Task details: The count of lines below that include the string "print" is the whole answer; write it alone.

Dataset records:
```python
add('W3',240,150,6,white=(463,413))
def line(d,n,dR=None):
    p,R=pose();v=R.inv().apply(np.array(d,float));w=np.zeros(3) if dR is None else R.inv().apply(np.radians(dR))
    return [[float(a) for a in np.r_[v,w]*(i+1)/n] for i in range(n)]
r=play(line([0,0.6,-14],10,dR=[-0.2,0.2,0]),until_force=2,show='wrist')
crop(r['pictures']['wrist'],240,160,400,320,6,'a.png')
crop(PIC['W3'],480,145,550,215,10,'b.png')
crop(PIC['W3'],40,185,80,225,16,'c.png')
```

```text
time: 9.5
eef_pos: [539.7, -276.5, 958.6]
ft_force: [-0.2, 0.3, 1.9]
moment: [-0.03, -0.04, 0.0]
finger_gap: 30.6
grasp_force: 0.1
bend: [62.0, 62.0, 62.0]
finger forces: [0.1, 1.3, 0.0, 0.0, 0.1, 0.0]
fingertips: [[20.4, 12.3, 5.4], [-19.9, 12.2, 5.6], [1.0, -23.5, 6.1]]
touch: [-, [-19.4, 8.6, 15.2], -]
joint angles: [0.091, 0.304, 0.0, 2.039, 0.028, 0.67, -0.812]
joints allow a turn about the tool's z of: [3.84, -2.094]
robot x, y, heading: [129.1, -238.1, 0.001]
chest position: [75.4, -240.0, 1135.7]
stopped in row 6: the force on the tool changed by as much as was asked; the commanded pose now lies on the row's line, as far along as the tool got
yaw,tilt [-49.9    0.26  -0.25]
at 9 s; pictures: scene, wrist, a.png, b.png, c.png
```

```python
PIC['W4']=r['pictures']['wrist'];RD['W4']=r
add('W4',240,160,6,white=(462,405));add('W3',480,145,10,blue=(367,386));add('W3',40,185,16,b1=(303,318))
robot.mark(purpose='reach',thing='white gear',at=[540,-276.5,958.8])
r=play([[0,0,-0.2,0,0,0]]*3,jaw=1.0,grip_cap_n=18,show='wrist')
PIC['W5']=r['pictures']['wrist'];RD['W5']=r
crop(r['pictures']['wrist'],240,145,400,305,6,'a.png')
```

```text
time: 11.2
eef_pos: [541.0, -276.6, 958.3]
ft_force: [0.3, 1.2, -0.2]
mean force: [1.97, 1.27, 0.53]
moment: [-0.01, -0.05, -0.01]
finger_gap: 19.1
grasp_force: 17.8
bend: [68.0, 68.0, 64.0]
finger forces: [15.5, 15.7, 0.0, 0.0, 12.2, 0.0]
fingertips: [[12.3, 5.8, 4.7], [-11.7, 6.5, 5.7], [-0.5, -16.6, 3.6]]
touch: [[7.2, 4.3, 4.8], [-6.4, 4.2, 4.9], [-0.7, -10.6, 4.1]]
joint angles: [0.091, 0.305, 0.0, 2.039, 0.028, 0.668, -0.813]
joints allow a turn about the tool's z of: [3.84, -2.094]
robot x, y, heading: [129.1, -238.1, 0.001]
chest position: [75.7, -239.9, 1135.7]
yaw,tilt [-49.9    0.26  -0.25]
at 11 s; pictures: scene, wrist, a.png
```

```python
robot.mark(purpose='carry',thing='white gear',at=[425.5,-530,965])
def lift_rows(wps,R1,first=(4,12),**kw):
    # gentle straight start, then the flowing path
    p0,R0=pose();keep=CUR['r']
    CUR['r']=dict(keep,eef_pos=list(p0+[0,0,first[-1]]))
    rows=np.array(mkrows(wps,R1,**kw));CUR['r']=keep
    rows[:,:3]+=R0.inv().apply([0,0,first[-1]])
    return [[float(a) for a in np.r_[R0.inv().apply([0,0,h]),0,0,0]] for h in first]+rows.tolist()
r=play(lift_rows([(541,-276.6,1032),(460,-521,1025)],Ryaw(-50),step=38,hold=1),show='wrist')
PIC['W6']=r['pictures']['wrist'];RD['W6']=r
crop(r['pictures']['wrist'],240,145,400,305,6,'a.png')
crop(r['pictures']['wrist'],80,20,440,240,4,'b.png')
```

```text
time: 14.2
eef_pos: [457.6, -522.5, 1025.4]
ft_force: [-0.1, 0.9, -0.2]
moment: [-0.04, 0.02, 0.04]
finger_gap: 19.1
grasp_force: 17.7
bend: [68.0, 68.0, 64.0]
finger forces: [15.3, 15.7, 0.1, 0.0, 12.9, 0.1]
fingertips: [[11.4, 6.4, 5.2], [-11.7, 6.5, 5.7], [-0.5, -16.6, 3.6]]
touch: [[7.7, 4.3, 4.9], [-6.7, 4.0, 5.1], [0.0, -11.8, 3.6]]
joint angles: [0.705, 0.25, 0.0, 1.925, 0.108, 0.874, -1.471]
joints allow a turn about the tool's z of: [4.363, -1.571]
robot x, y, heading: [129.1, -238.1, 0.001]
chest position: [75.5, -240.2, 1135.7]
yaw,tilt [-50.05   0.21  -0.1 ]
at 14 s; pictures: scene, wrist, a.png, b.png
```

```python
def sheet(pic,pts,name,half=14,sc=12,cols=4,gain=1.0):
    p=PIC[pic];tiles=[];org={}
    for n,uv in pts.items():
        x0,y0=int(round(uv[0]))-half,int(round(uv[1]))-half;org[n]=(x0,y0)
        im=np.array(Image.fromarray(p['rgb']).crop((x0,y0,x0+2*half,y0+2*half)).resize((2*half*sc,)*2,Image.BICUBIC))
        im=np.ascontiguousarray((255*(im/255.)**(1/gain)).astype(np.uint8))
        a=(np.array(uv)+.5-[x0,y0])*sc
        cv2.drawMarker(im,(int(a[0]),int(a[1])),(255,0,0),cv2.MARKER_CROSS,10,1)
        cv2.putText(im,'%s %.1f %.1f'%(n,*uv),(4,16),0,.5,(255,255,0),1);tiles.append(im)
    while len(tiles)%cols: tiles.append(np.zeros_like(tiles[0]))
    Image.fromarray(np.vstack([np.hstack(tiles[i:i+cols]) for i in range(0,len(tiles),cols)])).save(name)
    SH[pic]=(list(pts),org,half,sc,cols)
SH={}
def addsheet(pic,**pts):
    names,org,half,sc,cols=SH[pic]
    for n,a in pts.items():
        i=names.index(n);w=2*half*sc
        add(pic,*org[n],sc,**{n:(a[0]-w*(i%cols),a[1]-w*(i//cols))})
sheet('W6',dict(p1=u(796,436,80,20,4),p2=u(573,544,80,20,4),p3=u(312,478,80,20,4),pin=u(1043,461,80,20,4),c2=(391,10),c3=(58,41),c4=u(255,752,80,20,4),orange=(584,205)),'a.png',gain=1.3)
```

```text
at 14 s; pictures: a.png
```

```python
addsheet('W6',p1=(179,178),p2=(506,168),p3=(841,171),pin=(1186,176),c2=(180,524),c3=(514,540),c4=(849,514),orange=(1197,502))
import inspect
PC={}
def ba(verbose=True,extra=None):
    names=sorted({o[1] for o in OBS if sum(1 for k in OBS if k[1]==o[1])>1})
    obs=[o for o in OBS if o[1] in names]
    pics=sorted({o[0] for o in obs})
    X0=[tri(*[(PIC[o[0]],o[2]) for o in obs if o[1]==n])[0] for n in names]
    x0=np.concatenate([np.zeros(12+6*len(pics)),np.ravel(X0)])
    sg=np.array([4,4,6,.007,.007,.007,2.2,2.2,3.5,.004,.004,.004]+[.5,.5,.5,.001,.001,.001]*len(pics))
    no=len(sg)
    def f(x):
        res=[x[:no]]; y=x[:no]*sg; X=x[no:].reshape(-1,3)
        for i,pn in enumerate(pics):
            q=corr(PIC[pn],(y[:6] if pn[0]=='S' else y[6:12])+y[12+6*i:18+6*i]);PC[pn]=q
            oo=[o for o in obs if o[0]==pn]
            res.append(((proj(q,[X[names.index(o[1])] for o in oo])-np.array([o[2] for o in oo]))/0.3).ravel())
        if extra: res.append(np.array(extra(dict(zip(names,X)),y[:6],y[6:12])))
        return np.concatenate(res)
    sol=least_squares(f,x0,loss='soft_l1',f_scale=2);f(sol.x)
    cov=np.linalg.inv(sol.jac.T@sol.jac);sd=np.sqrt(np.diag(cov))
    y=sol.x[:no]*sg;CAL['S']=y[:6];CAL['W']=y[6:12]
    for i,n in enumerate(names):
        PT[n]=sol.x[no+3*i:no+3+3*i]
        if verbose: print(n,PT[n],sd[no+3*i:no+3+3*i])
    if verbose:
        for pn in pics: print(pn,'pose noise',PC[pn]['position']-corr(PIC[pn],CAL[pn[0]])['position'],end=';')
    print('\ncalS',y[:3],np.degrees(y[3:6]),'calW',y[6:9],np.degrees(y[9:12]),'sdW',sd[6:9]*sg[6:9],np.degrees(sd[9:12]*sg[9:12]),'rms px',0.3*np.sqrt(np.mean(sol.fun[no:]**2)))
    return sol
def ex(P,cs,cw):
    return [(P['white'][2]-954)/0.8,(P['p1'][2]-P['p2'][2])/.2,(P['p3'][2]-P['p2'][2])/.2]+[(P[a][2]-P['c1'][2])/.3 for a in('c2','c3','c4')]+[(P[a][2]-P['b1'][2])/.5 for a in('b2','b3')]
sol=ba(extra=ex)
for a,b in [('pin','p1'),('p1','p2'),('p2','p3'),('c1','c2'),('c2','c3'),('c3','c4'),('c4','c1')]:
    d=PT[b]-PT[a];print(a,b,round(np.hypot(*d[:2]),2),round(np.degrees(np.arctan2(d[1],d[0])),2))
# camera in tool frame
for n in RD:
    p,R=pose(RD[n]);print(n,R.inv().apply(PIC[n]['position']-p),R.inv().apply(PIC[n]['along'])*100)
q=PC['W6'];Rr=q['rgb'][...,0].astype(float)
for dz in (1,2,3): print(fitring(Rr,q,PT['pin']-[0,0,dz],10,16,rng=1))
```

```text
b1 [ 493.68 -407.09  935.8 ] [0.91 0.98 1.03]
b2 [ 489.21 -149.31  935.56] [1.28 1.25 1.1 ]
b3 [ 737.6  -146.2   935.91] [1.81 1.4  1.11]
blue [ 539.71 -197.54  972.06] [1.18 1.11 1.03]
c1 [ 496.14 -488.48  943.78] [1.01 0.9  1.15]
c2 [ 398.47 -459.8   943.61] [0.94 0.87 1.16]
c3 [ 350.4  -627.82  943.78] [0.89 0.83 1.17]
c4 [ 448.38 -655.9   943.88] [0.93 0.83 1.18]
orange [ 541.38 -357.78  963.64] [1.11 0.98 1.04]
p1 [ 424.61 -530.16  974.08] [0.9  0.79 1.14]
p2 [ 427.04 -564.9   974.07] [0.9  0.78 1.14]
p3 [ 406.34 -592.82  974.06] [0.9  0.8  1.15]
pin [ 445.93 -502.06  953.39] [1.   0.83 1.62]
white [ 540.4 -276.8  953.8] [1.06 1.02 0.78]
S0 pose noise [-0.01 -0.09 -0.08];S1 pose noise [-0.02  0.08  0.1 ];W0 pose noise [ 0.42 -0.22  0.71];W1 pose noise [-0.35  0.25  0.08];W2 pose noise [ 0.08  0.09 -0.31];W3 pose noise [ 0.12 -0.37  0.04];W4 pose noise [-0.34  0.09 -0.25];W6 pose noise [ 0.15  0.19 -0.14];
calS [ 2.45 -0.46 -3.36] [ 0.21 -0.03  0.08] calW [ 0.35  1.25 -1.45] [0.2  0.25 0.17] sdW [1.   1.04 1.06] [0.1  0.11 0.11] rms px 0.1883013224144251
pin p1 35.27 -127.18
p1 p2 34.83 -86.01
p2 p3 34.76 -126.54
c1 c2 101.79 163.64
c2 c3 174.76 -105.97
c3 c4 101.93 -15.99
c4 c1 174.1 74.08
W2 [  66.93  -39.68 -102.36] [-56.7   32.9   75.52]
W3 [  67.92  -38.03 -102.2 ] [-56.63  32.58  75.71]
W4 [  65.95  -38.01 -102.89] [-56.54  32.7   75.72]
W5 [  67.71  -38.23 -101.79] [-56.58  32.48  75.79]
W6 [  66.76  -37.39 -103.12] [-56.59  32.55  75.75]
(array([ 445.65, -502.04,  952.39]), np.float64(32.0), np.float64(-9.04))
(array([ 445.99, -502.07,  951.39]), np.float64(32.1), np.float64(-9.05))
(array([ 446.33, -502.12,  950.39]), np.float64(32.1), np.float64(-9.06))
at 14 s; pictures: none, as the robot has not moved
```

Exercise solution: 6